The shooting and killing of an escaped lynx "was long overdue" given the danger to people and livestock, the Farmers' Union of Wales (FUW) has said.

Releasing a picture of seven sheep believed to have been killed by Lillith, who had been missing from Borth Wild Animal Kingdom near Aberystwyth since October 29, the FUW defended Ceredigion Council's decision that it should be killed after it "strayed over to a populated area of the community".

Lillith, who was an 18-month-old Eurasian lynx and twice the size of a domestic cat, was killed on Friday night after the local authority received advice from a specialist veterinary surgeon that the risk to public well-being had increased from moderate to severe.

Park staff said that the animal did not pose a threat to humans and were "devastated and outraged" by what had happened.

Seven dead sheep who were believed to have been killed by an escaped lynx.
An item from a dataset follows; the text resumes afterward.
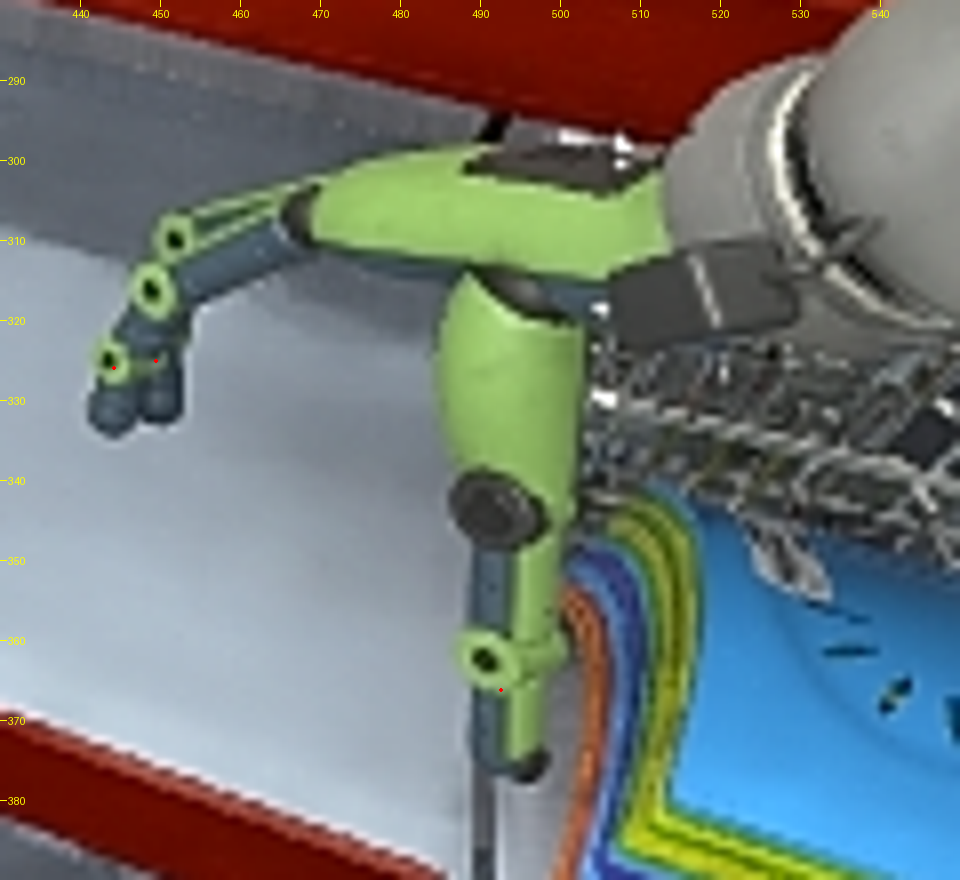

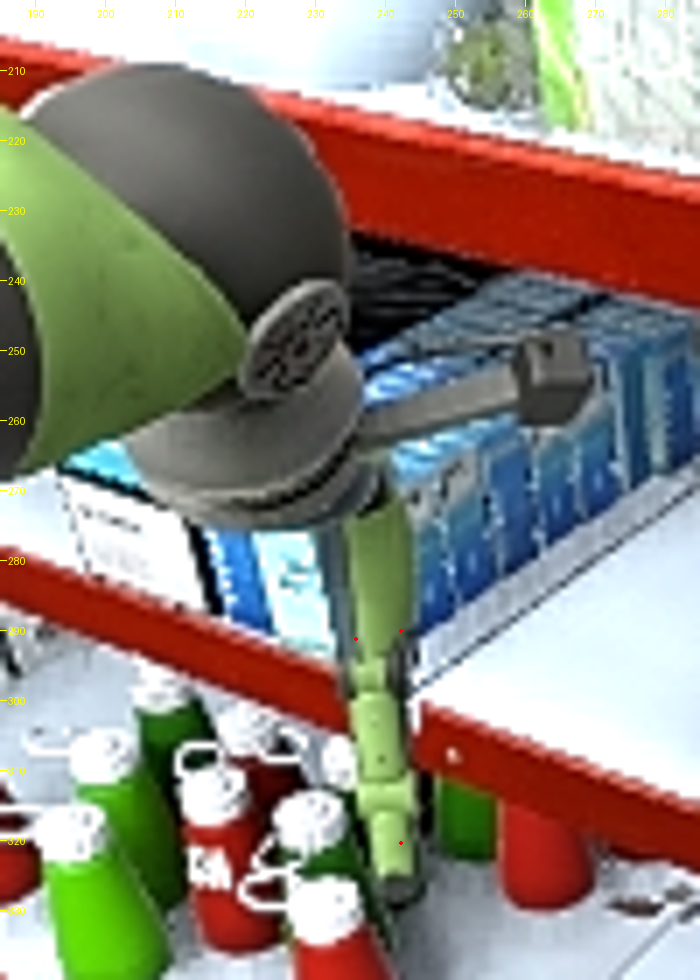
Picture: Farmers' Union of Wales/PA 

But a spokesman for the FUW said the escaped animal was suspected to have killed seven sheep within a few hundred yards of Borth in Ceredigion, west Wales.
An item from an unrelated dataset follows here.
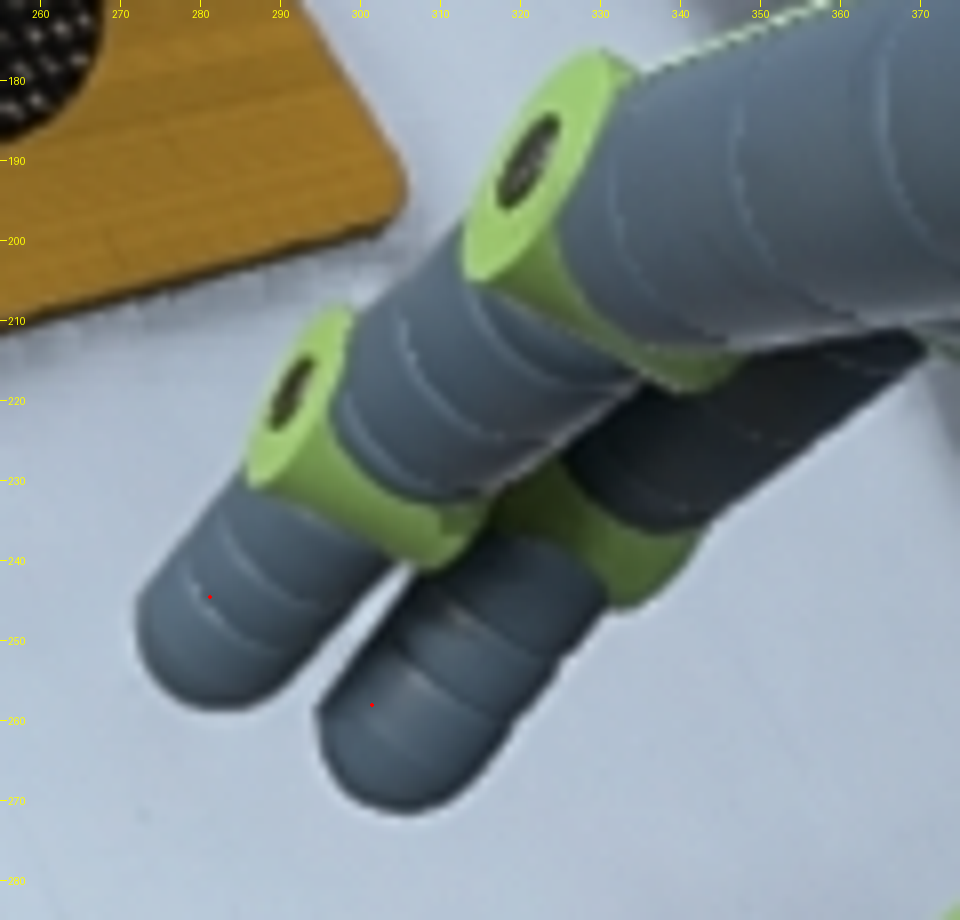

"In an ideal world the lynx would have been quickly recaptured, but this did not happen," he said.

"Given the risk to people and livestock, action to remove such a danger was long overdue.

"Had the animal not been allowed to escape in the first place, this situation would not have arisen, and it seems a number of our member's livestock would not have been attacked and killed."
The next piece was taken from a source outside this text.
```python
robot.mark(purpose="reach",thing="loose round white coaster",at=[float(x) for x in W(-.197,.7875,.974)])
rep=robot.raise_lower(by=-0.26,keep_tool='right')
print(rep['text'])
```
The FUW said it had written to the Welsh Government and the local Police Commissioner last week to express its concerns that the danger the animal posed was not being taken seriously.

"Despite being around the size of a sheepdog, an animal like this will routinely kill animals much bigger than itself, and the fact it was used to humans increased the risk it posed to the public," said the FUW spokesman.

"Some have already expressed their outrage over the shooting, but the public reaction would have been far greater had the animal attacked an adult or child, as has happened elsewhere."

Ceredigion Council said the decision had been taken to humanely destroy the wild animal after the risk it posed to the public increased to "severe" following failed attempts to recapture it.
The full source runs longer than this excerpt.